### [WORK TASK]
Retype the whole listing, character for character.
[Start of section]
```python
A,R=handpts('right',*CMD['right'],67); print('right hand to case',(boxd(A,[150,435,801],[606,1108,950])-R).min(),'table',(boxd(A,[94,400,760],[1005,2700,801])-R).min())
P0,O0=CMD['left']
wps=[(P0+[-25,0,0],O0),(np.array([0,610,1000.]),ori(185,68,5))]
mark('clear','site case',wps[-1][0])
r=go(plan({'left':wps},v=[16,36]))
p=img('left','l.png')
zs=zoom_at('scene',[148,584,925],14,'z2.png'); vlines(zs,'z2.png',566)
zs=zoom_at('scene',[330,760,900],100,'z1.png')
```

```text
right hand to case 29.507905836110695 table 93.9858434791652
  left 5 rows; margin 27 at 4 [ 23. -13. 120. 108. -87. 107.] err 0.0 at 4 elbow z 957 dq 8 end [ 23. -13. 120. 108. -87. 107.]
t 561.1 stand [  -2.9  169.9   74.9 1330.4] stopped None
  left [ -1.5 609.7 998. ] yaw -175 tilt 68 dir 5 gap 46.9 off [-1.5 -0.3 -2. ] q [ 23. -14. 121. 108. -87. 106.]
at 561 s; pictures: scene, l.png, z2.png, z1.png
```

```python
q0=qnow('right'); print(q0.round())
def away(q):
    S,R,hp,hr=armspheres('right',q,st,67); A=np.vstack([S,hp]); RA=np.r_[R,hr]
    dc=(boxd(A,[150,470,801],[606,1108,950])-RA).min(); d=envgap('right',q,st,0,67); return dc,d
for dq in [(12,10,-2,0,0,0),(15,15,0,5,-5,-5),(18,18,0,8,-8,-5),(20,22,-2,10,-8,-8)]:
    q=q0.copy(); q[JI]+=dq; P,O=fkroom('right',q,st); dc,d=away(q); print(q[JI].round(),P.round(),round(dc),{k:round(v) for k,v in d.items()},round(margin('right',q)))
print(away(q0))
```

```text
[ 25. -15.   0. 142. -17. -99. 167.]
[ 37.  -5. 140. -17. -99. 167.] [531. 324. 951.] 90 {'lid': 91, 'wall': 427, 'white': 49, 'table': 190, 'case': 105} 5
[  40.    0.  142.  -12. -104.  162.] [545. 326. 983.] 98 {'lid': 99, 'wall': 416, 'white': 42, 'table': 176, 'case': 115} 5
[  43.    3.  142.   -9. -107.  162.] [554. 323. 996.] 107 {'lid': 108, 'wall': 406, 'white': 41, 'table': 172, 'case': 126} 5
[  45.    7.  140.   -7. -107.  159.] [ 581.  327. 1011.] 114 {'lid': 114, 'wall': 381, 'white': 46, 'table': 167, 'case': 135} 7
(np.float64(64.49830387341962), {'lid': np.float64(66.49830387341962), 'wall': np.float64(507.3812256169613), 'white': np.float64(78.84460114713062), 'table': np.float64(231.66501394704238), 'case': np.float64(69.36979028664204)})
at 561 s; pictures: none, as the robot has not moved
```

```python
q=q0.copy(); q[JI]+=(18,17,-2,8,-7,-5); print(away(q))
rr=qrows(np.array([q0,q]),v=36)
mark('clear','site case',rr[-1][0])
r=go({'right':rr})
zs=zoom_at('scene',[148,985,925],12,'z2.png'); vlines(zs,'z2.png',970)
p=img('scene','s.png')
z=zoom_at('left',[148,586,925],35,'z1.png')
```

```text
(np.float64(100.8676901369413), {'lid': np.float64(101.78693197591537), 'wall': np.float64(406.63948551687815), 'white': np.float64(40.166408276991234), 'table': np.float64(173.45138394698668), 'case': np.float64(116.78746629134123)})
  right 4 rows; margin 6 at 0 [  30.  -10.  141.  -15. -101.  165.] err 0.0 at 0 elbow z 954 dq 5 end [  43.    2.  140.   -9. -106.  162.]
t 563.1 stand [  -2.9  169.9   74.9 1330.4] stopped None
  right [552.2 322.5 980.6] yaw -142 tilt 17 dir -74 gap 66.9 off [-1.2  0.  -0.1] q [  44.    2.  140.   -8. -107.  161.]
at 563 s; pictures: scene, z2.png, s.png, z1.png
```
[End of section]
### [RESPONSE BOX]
```python
A,R=handpts('right',*CMD['right'],67); print('right hand to case',(boxd(A,[150,435,801],[606,1108,950])-R).min(),'table',(boxd(A,[94,400,760],[1005,2700,801])-R).min())
P0,O0=CMD['left']
wps=[(P0+[-25,0,0],O0),(np.array([0,610,1000.]),ori(185,68,5))]
mark('clear','site case',wps[-1][0])
r=go(plan({'left':wps},v=[16,36]))
p=img('left','l.png')
zs=zoom_at('scene',[148,584,925],14,'z2.png'); vlines(zs,'z2.png',566)
zs=zoom_at('scene',[330,760,900],100,'z1.png')
```

```text
right hand to case 29.507905836110695 table 93.9858434791652
  left 5 rows; margin 27 at 4 [ 23. -13. 120. 108. -87. 107.] err 0.0 at 4 elbow z 957 dq 8 end [ 23. -13. 120. 108. -87. 107.]
t 561.1 stand [  -2.9  169.9   74.9 1330.4] stopped None
  left [ -1.5 609.7 998. ] yaw -175 tilt 68 dir 5 gap 46.9 off [-1.5 -0.3 -2. ] q [ 23. -14. 121. 108. -87. 106.]
at 561 s; pictures: scene, l.png, z2.png, z1.png
```

```python
q0=qnow('right'); print(q0.round())
def away(q):
    S,R,hp,hr=armspheres('right',q,st,67); A=np.vstack([S,hp]); RA=np.r_[R,hr]
    dc=(boxd(A,[150,470,801],[606,1108,950])-RA).min(); d=envgap('right',q,st,0,67); return dc,d
for dq in [(12,10,-2,0,0,0),(15,15,0,5,-5,-5),(18,18,0,8,-8,-5),(20,22,-2,10,-8,-8)]:
    q=q0.copy(); q[JI]+=dq; P,O=fkroom('right',q,st); dc,d=away(q); print(q[JI].round(),P.round(),round(dc),{k:round(v) for k,v in d.items()},round(margin('right',q)))
print(away(q0))
```

```text
[ 25. -15.   0. 142. -17. -99. 167.]
[ 37.  -5. 140. -17. -99. 167.] [531. 324. 951.] 90 {'lid': 91, 'wall': 427, 'white': 49, 'table': 190, 'case': 105} 5
[  40.    0.  142.  -12. -104.  162.] [545. 326. 983.] 98 {'lid': 99, 'wall': 416, 'white': 42, 'table': 176, 'case': 115} 5
[  43.    3.  142.   -9. -107.  162.] [554. 323. 996.] 107 {'lid': 108, 'wall': 406, 'white': 41, 'table': 172, 'case': 126} 5
[  45.    7.  140.   -7. -107.  159.] [ 581.  327. 1011.] 114 {'lid': 114, 'wall': 381, 'white': 46, 'table': 167, 'case': 135} 7
(np.float64(64.49830387341962), {'lid': np.float64(66.49830387341962), 'wall': np.float64(507.3812256169613), 'white': np.float64(78.84460114713062), 'table': np.float64(231.66501394704238), 'case': np.float64(69.36979028664204)})
at 561 s; pictures: none, as the robot has not moved
```

```python
q=q0.copy(); q[JI]+=(18,17,-2,8,-7,-5); print(away(q))
rr=qrows(np.array([q0,q]),v=36)
mark('clear','site case',rr[-1][0])
r=go({'right':rr})
zs=zoom_at('scene',[148,985,925],12,'z2.png'); vlines(zs,'z2.png',970)
p=img('scene','s.png')
z=zoom_at('left',[148,586,925],35,'z1.png')
```

```text
(np.float64(100.8676901369413), {'lid': np.float64(101.78693197591537), 'wall': np.float64(406.63948551687815), 'white': np.float64(40.166408276991234), 'table': np.float64(173.45138394698668), 'case': np.float64(116.78746629134123)})
  right 4 rows; margin 6 at 0 [  30.  -10.  141.  -15. -101.  165.] err 0.0 at 0 elbow z 954 dq 5 end [  43.    2.  140.   -9. -106.  162.]
t 563.1 stand [  -2.9  169.9   74.9 1330.4] stopped None
  right [552.2 322.5 980.6] yaw -142 tilt 17 dir -74 gap 66.9 off [-1.2  0.  -0.1] q [  44.    2.  140.   -8. -107.  161.]
at 563 s; pictures: scene, z2.png, s.png, z1.png
```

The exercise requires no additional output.